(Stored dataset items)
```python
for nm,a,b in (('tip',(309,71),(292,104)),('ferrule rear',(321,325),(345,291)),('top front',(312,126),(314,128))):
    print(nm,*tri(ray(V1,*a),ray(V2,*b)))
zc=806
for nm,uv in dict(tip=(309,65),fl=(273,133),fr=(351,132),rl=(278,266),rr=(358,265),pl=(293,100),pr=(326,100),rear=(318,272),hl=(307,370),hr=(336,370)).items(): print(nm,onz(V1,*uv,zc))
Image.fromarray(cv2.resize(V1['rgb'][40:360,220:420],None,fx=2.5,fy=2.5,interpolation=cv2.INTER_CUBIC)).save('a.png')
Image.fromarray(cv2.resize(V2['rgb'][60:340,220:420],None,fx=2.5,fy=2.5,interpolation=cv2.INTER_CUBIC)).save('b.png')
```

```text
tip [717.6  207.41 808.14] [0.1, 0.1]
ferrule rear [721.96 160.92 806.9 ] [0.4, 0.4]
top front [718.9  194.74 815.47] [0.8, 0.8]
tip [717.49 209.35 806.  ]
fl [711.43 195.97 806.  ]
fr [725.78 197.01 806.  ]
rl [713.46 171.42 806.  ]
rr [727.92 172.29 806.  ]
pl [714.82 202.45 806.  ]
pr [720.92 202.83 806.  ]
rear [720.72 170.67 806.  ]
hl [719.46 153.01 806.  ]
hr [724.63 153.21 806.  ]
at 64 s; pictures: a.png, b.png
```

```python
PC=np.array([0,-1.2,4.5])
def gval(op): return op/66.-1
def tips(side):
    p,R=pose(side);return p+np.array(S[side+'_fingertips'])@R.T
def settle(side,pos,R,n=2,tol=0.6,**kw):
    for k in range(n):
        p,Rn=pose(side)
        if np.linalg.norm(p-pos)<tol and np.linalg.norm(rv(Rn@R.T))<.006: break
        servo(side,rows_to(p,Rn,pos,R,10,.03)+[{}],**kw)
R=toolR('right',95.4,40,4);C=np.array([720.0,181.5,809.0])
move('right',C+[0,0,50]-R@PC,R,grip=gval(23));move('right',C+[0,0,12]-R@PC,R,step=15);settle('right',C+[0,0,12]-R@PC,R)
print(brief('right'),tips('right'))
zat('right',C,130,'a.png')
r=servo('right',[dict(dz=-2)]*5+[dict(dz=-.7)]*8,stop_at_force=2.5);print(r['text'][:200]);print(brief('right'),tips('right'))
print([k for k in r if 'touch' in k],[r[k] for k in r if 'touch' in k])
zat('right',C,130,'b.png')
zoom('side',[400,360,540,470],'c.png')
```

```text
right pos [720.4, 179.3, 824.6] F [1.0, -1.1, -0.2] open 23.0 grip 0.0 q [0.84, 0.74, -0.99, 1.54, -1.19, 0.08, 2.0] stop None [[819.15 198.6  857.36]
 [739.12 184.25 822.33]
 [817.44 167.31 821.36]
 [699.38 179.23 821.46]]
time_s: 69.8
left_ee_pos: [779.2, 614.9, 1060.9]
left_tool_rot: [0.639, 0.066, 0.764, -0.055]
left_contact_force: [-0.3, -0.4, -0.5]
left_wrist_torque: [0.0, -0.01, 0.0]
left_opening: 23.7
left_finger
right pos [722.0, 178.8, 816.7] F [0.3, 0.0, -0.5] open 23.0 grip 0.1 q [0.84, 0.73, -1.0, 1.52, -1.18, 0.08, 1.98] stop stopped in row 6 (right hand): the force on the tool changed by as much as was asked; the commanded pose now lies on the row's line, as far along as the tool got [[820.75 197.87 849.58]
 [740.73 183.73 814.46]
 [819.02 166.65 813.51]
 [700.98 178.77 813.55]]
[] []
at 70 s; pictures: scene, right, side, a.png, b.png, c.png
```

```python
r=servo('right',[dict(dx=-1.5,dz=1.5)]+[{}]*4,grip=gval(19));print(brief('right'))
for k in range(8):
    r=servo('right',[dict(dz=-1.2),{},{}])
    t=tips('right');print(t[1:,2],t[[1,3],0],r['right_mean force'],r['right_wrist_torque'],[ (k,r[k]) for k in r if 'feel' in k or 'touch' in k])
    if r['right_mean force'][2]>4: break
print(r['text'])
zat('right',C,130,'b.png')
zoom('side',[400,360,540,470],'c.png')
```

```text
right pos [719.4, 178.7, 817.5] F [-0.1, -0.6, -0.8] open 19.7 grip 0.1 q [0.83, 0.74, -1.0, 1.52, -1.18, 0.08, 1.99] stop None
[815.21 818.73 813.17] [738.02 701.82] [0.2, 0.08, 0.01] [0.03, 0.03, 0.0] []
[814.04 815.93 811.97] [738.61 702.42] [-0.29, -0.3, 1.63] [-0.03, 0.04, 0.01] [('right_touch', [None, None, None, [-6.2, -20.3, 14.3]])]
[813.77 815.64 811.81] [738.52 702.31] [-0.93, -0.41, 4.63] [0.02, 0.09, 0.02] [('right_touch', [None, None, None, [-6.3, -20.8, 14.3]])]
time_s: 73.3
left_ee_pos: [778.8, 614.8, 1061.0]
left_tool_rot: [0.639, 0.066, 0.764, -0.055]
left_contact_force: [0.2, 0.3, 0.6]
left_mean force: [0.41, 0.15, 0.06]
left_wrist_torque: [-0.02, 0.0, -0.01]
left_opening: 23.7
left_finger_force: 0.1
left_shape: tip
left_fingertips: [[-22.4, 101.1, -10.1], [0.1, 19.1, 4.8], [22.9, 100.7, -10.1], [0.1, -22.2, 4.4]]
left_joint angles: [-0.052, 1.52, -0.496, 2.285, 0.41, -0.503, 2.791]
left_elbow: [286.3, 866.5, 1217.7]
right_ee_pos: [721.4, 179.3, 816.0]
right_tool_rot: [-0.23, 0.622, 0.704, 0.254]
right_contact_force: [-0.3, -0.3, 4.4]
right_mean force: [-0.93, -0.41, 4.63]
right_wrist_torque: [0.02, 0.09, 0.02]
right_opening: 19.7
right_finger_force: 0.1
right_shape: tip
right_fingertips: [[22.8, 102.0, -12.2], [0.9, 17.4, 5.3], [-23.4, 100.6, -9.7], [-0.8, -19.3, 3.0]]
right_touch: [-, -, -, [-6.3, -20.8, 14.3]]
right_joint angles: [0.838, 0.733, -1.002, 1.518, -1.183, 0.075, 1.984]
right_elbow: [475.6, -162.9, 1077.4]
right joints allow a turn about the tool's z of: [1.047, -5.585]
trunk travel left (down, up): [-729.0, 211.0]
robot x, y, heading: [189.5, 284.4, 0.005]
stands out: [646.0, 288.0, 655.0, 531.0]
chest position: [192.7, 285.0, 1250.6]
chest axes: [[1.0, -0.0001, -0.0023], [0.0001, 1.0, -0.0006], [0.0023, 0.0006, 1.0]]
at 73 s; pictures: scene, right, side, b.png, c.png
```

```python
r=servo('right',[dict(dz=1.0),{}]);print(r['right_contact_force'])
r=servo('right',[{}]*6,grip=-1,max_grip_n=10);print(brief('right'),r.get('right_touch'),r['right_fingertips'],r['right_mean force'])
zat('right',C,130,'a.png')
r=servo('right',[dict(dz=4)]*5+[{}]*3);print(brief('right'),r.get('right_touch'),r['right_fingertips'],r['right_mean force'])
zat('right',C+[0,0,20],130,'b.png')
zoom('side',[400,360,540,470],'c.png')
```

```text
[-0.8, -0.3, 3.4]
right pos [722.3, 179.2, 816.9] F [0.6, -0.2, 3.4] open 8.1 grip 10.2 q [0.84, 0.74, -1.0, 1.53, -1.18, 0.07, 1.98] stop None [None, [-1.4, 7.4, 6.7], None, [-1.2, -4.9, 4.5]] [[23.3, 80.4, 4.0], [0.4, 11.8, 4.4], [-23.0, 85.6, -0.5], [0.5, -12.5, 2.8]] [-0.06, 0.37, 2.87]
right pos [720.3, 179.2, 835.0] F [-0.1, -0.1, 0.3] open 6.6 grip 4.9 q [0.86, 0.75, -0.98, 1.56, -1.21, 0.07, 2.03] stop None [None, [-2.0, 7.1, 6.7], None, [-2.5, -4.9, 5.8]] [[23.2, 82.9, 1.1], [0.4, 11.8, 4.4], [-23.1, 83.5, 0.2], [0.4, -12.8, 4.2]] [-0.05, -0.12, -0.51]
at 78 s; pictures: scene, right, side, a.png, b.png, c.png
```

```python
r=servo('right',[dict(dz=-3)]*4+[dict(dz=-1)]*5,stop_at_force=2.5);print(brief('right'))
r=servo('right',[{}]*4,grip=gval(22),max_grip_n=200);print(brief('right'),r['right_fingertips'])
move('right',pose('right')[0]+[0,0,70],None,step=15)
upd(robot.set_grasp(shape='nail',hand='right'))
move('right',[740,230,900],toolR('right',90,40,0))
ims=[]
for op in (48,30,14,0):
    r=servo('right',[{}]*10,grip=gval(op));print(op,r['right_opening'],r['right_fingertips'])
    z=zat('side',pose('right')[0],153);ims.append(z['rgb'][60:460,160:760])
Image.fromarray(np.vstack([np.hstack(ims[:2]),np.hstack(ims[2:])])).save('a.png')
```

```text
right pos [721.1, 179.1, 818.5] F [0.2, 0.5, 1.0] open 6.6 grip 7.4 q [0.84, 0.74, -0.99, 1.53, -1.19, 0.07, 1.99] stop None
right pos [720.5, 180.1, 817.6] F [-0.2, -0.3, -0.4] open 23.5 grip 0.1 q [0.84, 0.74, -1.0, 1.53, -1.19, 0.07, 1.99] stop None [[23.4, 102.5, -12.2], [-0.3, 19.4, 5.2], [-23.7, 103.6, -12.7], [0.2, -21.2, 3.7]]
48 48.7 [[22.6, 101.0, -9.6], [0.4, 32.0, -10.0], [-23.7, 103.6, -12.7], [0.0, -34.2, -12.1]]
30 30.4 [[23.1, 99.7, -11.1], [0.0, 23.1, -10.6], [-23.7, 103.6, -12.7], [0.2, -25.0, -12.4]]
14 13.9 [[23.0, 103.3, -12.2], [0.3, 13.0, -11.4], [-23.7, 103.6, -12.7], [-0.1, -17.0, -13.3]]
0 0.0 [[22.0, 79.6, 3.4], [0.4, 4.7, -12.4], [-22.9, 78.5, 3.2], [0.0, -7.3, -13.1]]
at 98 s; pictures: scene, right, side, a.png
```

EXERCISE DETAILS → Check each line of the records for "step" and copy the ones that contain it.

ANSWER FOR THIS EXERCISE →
move('right',C+[0,0,50]-R@PC,R,grip=gval(23));move('right',C+[0,0,12]-R@PC,R,step=15);settle('right',C+[0,0,12]-R@PC,R)
move('right',pose('right')[0]+[0,0,70],None,step=15)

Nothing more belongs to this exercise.